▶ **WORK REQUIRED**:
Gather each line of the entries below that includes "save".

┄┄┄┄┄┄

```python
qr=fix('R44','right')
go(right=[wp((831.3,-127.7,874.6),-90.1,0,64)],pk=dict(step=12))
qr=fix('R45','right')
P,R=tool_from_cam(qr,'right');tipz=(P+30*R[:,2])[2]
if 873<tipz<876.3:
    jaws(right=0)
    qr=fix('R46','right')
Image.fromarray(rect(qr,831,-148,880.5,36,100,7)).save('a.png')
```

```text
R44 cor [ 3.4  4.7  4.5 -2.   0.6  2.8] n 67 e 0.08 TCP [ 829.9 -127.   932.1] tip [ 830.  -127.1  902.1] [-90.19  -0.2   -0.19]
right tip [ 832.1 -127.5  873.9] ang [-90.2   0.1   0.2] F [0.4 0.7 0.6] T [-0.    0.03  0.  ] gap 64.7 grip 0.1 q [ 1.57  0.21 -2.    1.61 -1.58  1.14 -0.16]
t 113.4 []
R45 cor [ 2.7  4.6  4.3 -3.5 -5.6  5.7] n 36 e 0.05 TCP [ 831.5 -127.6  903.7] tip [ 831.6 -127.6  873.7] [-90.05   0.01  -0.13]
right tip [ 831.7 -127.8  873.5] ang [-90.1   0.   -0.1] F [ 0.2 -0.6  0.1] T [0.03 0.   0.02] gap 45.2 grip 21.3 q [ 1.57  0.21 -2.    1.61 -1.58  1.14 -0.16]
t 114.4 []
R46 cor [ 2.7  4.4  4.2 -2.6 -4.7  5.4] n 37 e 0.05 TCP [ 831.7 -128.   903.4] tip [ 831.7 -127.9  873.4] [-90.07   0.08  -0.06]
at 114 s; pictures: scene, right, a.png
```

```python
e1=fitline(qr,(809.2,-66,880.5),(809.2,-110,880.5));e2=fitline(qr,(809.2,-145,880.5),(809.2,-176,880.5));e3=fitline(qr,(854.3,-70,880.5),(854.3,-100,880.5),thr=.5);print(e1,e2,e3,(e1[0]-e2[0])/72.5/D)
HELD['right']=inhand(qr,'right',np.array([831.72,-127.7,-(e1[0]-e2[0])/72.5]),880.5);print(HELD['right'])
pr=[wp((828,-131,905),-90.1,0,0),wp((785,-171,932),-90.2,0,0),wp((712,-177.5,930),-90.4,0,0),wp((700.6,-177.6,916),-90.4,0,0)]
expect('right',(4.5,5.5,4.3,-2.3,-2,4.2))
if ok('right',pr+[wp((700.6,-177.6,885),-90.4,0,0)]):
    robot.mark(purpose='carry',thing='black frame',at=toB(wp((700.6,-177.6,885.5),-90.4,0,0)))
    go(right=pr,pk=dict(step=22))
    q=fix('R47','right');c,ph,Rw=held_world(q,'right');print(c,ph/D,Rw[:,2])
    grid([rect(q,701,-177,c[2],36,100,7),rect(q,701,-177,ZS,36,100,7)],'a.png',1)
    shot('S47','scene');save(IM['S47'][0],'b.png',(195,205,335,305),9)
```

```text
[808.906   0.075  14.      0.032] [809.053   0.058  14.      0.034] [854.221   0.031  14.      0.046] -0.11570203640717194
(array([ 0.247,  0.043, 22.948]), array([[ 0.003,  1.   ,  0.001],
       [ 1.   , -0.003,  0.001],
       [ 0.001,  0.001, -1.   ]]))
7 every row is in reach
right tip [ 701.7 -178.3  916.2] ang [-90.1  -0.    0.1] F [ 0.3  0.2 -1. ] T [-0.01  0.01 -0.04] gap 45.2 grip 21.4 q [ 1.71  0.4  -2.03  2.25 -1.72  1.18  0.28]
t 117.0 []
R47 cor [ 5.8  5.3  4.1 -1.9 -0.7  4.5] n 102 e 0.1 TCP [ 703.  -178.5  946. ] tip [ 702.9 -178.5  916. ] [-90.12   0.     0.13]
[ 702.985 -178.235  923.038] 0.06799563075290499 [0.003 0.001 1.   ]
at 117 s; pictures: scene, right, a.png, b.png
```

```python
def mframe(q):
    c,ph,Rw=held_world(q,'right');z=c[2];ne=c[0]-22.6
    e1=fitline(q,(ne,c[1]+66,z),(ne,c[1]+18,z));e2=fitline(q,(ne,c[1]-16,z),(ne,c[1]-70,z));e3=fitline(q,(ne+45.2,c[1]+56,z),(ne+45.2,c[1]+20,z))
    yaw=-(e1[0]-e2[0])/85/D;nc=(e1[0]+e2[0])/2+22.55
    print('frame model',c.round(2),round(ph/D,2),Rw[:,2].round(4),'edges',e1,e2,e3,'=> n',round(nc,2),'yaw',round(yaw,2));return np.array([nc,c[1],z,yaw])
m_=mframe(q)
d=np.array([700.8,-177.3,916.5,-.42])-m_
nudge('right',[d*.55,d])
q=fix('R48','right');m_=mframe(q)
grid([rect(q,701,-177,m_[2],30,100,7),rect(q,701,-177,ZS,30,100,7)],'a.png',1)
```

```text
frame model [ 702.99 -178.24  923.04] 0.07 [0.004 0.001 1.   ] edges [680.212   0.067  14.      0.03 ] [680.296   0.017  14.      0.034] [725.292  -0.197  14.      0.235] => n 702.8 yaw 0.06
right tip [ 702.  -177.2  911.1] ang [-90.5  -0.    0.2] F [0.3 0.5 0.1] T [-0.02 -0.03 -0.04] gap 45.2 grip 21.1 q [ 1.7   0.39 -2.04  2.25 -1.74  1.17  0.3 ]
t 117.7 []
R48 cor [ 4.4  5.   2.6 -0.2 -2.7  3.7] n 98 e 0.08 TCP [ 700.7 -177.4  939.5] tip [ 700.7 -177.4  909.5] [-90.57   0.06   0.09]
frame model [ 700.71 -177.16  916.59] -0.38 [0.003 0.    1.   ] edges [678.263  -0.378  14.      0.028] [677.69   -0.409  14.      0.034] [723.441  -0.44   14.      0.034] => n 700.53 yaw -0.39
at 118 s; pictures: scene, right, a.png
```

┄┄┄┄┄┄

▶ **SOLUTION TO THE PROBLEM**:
Image.fromarray(rect(qr,831,-148,880.5,36,100,7)).save('a.png')
    shot('S47','scene');save(IM['S47'][0],'b.png',(195,205,335,305),9)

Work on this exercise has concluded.